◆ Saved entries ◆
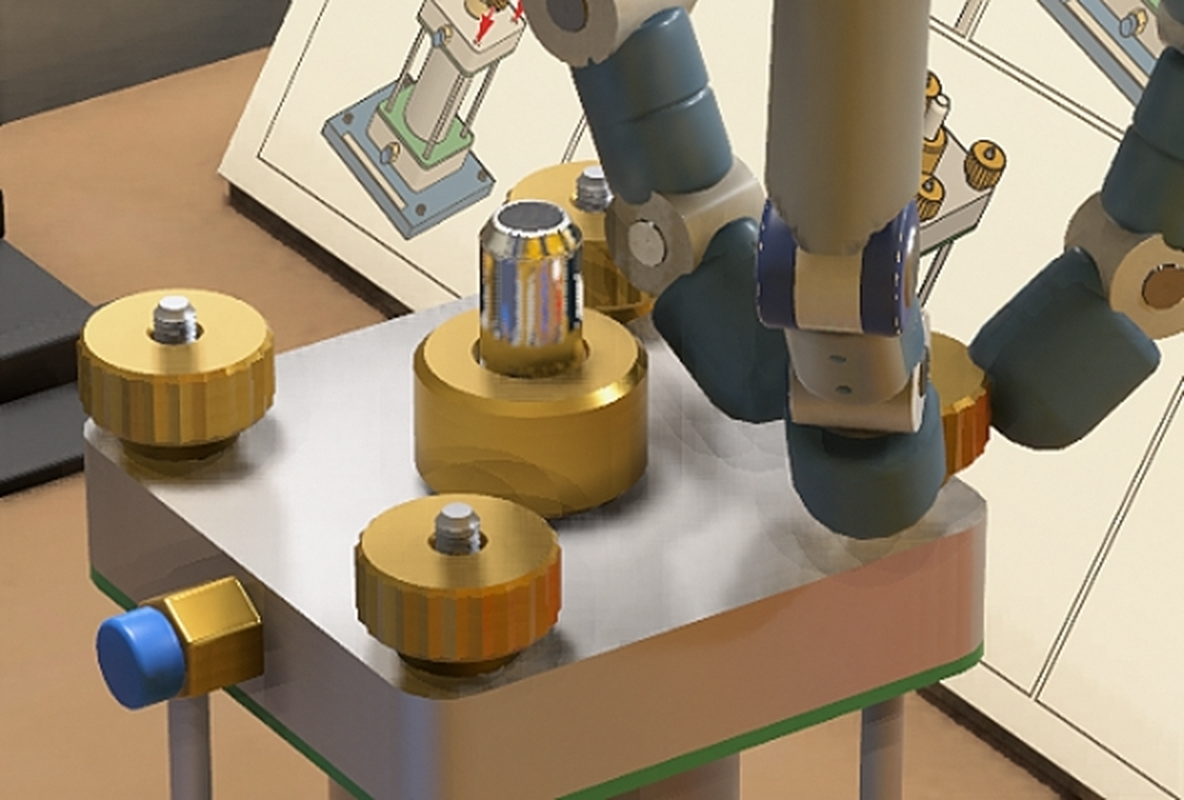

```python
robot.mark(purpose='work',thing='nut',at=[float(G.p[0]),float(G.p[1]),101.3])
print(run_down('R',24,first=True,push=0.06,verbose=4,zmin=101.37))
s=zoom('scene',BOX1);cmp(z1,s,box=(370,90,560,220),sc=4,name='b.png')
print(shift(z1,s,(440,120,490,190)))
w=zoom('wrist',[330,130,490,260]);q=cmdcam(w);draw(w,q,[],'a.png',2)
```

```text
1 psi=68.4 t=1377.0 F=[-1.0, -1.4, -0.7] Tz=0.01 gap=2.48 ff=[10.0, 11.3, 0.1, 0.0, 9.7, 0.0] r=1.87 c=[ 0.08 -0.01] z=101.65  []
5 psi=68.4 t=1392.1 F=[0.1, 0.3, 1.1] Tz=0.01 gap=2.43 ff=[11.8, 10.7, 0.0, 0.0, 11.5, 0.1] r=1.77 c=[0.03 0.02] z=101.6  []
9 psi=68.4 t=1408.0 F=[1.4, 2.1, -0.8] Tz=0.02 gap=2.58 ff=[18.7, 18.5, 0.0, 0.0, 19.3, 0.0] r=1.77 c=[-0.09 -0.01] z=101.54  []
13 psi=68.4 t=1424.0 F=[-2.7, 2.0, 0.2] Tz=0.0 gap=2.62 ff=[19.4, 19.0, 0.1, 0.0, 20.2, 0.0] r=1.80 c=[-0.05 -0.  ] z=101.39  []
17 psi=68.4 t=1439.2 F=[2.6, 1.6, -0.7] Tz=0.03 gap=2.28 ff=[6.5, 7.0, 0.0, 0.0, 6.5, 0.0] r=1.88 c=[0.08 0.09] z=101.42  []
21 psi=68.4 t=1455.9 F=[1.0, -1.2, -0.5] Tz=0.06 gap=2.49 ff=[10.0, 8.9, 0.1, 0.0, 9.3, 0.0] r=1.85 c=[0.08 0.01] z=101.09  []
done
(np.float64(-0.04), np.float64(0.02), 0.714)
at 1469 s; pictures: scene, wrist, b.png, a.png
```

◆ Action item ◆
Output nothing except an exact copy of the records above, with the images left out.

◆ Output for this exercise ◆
```python
robot.mark(purpose='work',thing='nut',at=[float(G.p[0]),float(G.p[1]),101.3])
print(run_down('R',24,first=True,push=0.06,verbose=4,zmin=101.37))
s=zoom('scene',BOX1);cmp(z1,s,box=(370,90,560,220),sc=4,name='b.png')
print(shift(z1,s,(440,120,490,190)))
w=zoom('wrist',[330,130,490,260]);q=cmdcam(w);draw(w,q,[],'a.png',2)
```

```text
1 psi=68.4 t=1377.0 F=[-1.0, -1.4, -0.7] Tz=0.01 gap=2.48 ff=[10.0, 11.3, 0.1, 0.0, 9.7, 0.0] r=1.87 c=[ 0.08 -0.01] z=101.65  []
5 psi=68.4 t=1392.1 F=[0.1, 0.3, 1.1] Tz=0.01 gap=2.43 ff=[11.8, 10.7, 0.0, 0.0, 11.5, 0.1] r=1.77 c=[0.03 0.02] z=101.6  []
9 psi=68.4 t=1408.0 F=[1.4, 2.1, -0.8] Tz=0.02 gap=2.58 ff=[18.7, 18.5, 0.0, 0.0, 19.3, 0.0] r=1.77 c=[-0.09 -0.01] z=101.54  []
13 psi=68.4 t=1424.0 F=[-2.7, 2.0, 0.2] Tz=0.0 gap=2.62 ff=[19.4, 19.0, 0.1, 0.0, 20.2, 0.0] r=1.80 c=[-0.05 -0.  ] z=101.39  []
17 psi=68.4 t=1439.2 F=[2.6, 1.6, -0.7] Tz=0.03 gap=2.28 ff=[6.5, 7.0, 0.0, 0.0, 6.5, 0.0] r=1.88 c=[0.08 0.09] z=101.42  []
21 psi=68.4 t=1455.9 F=[1.0, -1.2, -0.5] Tz=0.06 gap=2.49 ff=[10.0, 8.9, 0.1, 0.0, 9.3, 0.0] r=1.85 c=[0.08 0.01] z=101.09  []
done
(np.float64(-0.04), np.float64(0.02), 0.714)
at 1469 s; pictures: scene, wrist, b.png, a.png
```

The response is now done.